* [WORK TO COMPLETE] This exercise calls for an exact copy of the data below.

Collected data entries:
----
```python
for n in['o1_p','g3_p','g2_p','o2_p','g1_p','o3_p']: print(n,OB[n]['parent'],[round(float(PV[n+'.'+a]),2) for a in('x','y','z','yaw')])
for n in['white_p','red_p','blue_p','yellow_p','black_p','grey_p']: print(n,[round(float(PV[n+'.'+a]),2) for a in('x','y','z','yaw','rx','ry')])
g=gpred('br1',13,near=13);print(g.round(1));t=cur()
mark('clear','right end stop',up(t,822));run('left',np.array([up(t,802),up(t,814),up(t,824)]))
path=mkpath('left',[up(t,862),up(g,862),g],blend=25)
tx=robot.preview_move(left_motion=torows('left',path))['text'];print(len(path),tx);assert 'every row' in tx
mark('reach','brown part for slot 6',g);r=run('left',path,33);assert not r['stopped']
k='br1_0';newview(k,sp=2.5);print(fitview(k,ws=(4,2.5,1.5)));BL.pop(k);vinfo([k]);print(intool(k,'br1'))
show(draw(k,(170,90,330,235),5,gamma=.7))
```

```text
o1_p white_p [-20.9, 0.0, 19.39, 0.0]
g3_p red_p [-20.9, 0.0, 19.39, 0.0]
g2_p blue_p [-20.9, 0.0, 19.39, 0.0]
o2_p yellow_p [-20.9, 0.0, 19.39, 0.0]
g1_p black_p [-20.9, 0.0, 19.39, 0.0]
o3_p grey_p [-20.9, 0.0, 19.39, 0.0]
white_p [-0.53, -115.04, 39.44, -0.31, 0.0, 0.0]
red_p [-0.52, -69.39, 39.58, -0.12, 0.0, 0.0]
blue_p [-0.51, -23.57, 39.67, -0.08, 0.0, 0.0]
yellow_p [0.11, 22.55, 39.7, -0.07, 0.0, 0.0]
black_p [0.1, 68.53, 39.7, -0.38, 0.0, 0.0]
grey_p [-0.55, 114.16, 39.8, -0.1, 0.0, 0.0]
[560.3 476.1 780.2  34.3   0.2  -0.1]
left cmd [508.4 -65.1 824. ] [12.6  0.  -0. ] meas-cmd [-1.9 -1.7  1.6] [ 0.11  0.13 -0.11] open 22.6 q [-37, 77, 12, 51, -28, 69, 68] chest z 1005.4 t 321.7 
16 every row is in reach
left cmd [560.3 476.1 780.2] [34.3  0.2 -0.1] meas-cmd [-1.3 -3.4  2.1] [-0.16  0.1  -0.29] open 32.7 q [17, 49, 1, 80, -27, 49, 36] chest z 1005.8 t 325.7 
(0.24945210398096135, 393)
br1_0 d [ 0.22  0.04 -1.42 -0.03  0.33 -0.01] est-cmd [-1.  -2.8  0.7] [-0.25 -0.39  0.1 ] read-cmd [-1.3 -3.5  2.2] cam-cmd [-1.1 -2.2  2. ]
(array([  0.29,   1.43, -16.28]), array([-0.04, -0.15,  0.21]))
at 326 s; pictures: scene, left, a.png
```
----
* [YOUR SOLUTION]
```python
for n in['o1_p','g3_p','g2_p','o2_p','g1_p','o3_p']: print(n,OB[n]['parent'],[round(float(PV[n+'.'+a]),2) for a in('x','y','z','yaw')])
for n in['white_p','red_p','blue_p','yellow_p','black_p','grey_p']: print(n,[round(float(PV[n+'.'+a]),2) for a in('x','y','z','yaw','rx','ry')])
g=gpred('br1',13,near=13);print(g.round(1));t=cur()
mark('clear','right end stop',up(t,822));run('left',np.array([up(t,802),up(t,814),up(t,824)]))
path=mkpath('left',[up(t,862),up(g,862),g],blend=25)
tx=robot.preview_move(left_motion=torows('left',path))['text'];print(len(path),tx);assert 'every row' in tx
mark('reach','brown part for slot 6',g);r=run('left',path,33);assert not r['stopped']
k='br1_0';newview(k,sp=2.5);print(fitview(k,ws=(4,2.5,1.5)));BL.pop(k);vinfo([k]);print(intool(k,'br1'))
show(draw(k,(170,90,330,235),5,gamma=.7))
```

```text
o1_p white_p [-20.9, 0.0, 19.39, 0.0]
g3_p red_p [-20.9, 0.0, 19.39, 0.0]
g2_p blue_p [-20.9, 0.0, 19.39, 0.0]
o2_p yellow_p [-20.9, 0.0, 19.39, 0.0]
g1_p black_p [-20.9, 0.0, 19.39, 0.0]
o3_p grey_p [-20.9, 0.0, 19.39, 0.0]
white_p [-0.53, -115.04, 39.44, -0.31, 0.0, 0.0]
red_p [-0.52, -69.39, 39.58, -0.12, 0.0, 0.0]
blue_p [-0.51, -23.57, 39.67, -0.08, 0.0, 0.0]
yellow_p [0.11, 22.55, 39.7, -0.07, 0.0, 0.0]
black_p [0.1, 68.53, 39.7, -0.38, 0.0, 0.0]
grey_p [-0.55, 114.16, 39.8, -0.1, 0.0, 0.0]
[560.3 476.1 780.2  34.3   0.2  -0.1]
left cmd [508.4 -65.1 824. ] [12.6  0.  -0. ] meas-cmd [-1.9 -1.7  1.6] [ 0.11  0.13 -0.11] open 22.6 q [-37, 77, 12, 51, -28, 69, 68] chest z 1005.4 t 321.7 
16 every row is in reach
left cmd [560.3 476.1 780.2] [34.3  0.2 -0.1] meas-cmd [-1.3 -3.4  2.1] [-0.16  0.1  -0.29] open 32.7 q [17, 49, 1, 80, -27, 49, 36] chest z 1005.8 t 325.7 
(0.24945210398096135, 393)
br1_0 d [ 0.22  0.04 -1.42 -0.03  0.33 -0.01] est-cmd [-1.  -2.8  0.7] [-0.25 -0.39  0.1 ] read-cmd [-1.3 -3.5  2.2] cam-cmd [-1.1 -2.2  2. ]
(array([  0.29,   1.43, -16.28]), array([-0.04, -0.15,  0.21]))
at 326 s; pictures: scene, left, a.png
```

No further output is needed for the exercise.